Kzanol sat down. His mouth tendrils stood straight out, as if he were smelling with them. “Why should they do that?”
He was hooked.
“Let me give it to you all in one bundle,” said Kzanol/Greenberg. He took off his helmet and sat, found and lighted a cigarette, taking his time, while Kzanol grew silently but visibly enraged. There was no reason why he shouldn’t get angry, Kzanol/Greenberg thought, as long as he didn’t get too angry.
“All right,” Kzanol/Greenberg began. “First point is the sentient whitefoods. Second point. You remember that there was a depression when Plorn’s tnuctipun came up with antigravity.”
“Powerloss, yes?” said Kzanol fervently—and untactfully. “He should have been assassinated.”
“Not him. His tnuctipun. Don’t you see? They were fighting an undeclared war even then. The free tnuctipun must have been behind it all the time, the tnuctip fleet that fled into space when Thrintun found the tnuctipun system. A few civilized tnuctipun took their orders. The whitefoods were their spies; half the nobles in the galaxy, everyone who could afford it, used to keep whitefoods on their land.”
“You’re a ptavv fool! You’re basing all these suppositions on the silly idea that whitefoods are intelligent. That’s nonsense. We’d have sensed it”

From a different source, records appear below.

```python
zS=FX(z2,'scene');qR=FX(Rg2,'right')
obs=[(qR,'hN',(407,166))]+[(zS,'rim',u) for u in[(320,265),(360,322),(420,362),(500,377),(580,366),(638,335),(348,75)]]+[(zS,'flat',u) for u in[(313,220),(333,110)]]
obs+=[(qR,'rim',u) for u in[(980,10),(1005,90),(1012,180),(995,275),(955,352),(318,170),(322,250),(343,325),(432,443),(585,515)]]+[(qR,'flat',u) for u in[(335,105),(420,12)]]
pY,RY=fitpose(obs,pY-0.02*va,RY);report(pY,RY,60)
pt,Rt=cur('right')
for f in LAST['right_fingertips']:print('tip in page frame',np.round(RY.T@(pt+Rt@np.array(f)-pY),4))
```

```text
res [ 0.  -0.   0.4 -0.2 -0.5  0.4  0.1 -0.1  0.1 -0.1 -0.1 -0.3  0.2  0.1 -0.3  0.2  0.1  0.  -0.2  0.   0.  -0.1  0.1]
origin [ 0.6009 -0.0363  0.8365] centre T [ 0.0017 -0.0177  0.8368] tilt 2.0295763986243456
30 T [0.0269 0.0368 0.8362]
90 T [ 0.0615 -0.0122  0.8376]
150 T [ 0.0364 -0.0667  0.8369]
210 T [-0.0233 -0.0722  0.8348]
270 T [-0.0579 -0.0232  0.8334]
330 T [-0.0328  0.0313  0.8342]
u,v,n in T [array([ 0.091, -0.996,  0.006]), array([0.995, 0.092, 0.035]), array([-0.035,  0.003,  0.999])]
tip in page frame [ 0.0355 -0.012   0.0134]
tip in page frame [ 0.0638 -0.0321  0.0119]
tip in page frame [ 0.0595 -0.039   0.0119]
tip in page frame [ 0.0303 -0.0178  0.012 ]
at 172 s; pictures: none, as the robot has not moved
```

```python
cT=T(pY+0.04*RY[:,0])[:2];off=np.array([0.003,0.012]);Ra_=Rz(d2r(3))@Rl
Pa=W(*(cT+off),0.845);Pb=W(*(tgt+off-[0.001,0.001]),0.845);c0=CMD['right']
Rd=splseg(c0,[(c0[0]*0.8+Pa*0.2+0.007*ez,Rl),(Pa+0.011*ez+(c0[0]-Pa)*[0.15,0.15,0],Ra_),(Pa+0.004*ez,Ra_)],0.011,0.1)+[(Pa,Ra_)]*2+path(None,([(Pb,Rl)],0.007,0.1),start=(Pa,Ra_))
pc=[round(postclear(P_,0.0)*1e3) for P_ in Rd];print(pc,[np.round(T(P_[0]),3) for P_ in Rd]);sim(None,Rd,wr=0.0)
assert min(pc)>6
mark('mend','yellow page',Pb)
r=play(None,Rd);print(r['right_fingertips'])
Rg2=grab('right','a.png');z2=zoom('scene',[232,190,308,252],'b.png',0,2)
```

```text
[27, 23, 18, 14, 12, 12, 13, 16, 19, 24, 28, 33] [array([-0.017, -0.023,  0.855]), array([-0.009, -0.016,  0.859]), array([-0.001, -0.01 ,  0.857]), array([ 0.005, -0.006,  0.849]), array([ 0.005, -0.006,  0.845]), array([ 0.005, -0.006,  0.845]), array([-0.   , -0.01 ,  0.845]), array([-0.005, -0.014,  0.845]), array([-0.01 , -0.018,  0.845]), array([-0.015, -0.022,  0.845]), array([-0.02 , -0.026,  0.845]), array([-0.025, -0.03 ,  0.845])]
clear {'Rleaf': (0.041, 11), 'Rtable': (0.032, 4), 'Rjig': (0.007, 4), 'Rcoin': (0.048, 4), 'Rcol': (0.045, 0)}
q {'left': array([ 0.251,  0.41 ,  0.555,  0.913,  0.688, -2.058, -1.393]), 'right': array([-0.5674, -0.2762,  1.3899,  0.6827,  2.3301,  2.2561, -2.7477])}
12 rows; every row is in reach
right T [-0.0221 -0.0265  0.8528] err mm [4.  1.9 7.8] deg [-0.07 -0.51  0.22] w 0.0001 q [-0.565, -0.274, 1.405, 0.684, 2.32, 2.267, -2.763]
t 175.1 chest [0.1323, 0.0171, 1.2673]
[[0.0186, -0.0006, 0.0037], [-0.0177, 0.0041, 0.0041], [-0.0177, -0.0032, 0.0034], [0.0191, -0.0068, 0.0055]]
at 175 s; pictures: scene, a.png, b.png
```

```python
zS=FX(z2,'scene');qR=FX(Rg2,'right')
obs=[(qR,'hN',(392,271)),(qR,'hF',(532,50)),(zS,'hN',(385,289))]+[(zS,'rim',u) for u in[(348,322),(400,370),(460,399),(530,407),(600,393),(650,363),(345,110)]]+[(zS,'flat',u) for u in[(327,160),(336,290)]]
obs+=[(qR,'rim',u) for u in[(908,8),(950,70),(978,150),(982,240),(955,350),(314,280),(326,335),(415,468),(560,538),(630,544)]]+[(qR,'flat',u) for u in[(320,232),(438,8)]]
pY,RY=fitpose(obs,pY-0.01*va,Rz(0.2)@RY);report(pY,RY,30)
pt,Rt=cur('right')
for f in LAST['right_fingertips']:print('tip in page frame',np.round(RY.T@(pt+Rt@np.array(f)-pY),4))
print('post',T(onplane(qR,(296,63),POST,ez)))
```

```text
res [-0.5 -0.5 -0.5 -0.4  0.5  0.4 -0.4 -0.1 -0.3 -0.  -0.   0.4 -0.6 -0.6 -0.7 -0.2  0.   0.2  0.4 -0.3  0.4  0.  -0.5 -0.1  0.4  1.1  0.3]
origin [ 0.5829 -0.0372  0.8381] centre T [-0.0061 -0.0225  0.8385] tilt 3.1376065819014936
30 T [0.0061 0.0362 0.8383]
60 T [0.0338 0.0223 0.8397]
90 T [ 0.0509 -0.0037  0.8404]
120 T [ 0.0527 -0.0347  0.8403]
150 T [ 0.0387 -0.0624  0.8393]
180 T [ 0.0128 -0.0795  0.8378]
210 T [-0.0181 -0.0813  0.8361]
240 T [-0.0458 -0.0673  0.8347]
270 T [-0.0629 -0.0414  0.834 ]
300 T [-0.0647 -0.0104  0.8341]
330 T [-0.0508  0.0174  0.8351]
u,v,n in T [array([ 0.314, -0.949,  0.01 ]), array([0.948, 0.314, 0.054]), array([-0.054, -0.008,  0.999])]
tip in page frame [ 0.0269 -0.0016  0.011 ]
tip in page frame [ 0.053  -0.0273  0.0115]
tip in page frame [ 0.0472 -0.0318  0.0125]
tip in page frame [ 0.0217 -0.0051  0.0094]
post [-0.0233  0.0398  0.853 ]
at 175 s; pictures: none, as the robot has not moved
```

“No. Check with Masney if you don’t believe me. Somehow the tnuctipun must have designed a whitefood brain that was immune to the Power. And that one fact makes it certain that the whole ploy was deliberate. The whitefood spies. The antigravity, released to cause a depression. Maybe there were other ideas, too. Mutated racing viprin were introduced right after antigravity; it put all the legitimate viprin ranches out of business, made the depression worse. The sunflowers were usually the only defense for a plantation, and everyone who had land had a sunflower border. It got the landowners used to isolation, so that they might not cooperate in wartime. I’d give odds the tnuctipun had a spray to kill sunflowers. When the depression was in full swing they struck.”
Kzanol didn’t speak. His expression was hard to read.
“This isn’t all supposition. I’ve got solid facts. First, the bandersnatchi, whitefoods to us, are sentient. Humans aren’t stupid; they wouldn’t make a mistake like that. Second, it’s a fact that you weren’t picked up when you hit Earth. Why?”
“That is an ingesting good question. Why?”
This was the starting point, the hurt that had rankled in Kzanol/ Greenberg’s breast for sixteen days during which he had had nothing to do but supervise Masney and brood on his bad luck. He could have been spared all of this, the lostness and the loneliness and the deadly danger, if only that fool of a caretaker had seen the flash. But he hadn’t, and there could be only one reason.
“Because there wasn’t anyone on the moon! Either the caretaker was killed in the revolt, or he was off fighting somewhere. Probably he was dead. The tnuctipun would have moved to cut off our food.”